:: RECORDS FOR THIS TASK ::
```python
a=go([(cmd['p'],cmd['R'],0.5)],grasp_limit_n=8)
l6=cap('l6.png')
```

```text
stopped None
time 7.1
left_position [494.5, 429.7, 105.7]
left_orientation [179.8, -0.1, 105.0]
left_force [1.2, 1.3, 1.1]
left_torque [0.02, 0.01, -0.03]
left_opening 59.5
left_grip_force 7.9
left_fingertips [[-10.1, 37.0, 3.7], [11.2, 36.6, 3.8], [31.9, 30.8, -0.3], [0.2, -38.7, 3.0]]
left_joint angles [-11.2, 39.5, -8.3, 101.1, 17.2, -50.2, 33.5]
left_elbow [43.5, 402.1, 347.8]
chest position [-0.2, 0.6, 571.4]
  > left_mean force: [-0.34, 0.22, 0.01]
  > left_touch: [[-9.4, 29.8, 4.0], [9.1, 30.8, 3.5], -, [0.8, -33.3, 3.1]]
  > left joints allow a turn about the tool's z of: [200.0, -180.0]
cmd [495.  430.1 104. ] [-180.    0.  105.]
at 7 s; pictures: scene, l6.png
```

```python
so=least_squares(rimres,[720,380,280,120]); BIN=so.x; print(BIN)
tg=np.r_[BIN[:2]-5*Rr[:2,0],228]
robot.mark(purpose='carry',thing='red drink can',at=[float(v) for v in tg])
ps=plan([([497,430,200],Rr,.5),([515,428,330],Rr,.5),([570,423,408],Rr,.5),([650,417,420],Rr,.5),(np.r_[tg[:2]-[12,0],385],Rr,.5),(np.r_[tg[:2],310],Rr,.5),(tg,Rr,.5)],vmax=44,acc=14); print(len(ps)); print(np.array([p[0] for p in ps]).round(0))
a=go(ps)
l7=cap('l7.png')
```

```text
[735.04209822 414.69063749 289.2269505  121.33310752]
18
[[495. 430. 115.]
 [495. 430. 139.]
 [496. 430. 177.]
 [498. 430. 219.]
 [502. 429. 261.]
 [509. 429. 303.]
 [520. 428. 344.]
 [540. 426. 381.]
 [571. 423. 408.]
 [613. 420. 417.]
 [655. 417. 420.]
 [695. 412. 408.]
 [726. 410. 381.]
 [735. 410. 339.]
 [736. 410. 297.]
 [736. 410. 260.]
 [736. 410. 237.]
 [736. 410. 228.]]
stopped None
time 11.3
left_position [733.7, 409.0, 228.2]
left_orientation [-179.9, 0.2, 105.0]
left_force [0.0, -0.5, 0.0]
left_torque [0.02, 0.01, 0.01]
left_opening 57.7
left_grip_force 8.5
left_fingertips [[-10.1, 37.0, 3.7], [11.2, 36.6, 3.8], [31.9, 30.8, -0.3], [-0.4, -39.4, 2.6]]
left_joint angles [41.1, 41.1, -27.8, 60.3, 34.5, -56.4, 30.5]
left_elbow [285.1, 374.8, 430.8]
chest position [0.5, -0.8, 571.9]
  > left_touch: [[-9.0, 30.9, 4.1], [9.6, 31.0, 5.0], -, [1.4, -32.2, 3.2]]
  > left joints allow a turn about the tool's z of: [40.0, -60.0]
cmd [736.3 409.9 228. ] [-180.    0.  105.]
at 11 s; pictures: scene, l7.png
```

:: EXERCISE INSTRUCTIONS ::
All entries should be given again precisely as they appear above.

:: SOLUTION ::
```python
a=go([(cmd['p'],cmd['R'],0.5)],grasp_limit_n=8)
l6=cap('l6.png')
```

```text
stopped None
time 7.1
left_position [494.5, 429.7, 105.7]
left_orientation [179.8, -0.1, 105.0]
left_force [1.2, 1.3, 1.1]
left_torque [0.02, 0.01, -0.03]
left_opening 59.5
left_grip_force 7.9
left_fingertips [[-10.1, 37.0, 3.7], [11.2, 36.6, 3.8], [31.9, 30.8, -0.3], [0.2, -38.7, 3.0]]
left_joint angles [-11.2, 39.5, -8.3, 101.1, 17.2, -50.2, 33.5]
left_elbow [43.5, 402.1, 347.8]
chest position [-0.2, 0.6, 571.4]
  > left_mean force: [-0.34, 0.22, 0.01]
  > left_touch: [[-9.4, 29.8, 4.0], [9.1, 30.8, 3.5], -, [0.8, -33.3, 3.1]]
  > left joints allow a turn about the tool's z of: [200.0, -180.0]
cmd [495.  430.1 104. ] [-180.    0.  105.]
at 7 s; pictures: scene, l6.png
```

```python
so=least_squares(rimres,[720,380,280,120]); BIN=so.x; print(BIN)
tg=np.r_[BIN[:2]-5*Rr[:2,0],228]
robot.mark(purpose='carry',thing='red drink can',at=[float(v) for v in tg])
ps=plan([([497,430,200],Rr,.5),([515,428,330],Rr,.5),([570,423,408],Rr,.5),([650,417,420],Rr,.5),(np.r_[tg[:2]-[12,0],385],Rr,.5),(np.r_[tg[:2],310],Rr,.5),(tg,Rr,.5)],vmax=44,acc=14); print(len(ps)); print(np.array([p[0] for p in ps]).round(0))
a=go(ps)
l7=cap('l7.png')
```

```text
[735.04209822 414.69063749 289.2269505  121.33310752]
18
[[495. 430. 115.]
 [495. 430. 139.]
 [496. 430. 177.]
 [498. 430. 219.]
 [502. 429. 261.]
 [509. 429. 303.]
 [520. 428. 344.]
 [540. 426. 381.]
 [571. 423. 408.]
 [613. 420. 417.]
 [655. 417. 420.]
 [695. 412. 408.]
 [726. 410. 381.]
 [735. 410. 339.]
 [736. 410. 297.]
 [736. 410. 260.]
 [736. 410. 237.]
 [736. 410. 228.]]
stopped None
time 11.3
left_position [733.7, 409.0, 228.2]
left_orientation [-179.9, 0.2, 105.0]
left_force [0.0, -0.5, 0.0]
left_torque [0.02, 0.01, 0.01]
left_opening 57.7
left_grip_force 8.5
left_fingertips [[-10.1, 37.0, 3.7], [11.2, 36.6, 3.8], [31.9, 30.8, -0.3], [-0.4, -39.4, 2.6]]
left_joint angles [41.1, 41.1, -27.8, 60.3, 34.5, -56.4, 30.5]
left_elbow [285.1, 374.8, 430.8]
chest position [0.5, -0.8, 571.9]
  > left_touch: [[-9.0, 30.9, 4.1], [9.6, 31.0, 5.0], -, [1.4, -32.2, 3.2]]
  > left joints allow a turn about the tool's z of: [40.0, -60.0]
cmd [736.3 409.9 228. ] [-180.    0.  105.]
at 11 s; pictures: scene, l7.png
```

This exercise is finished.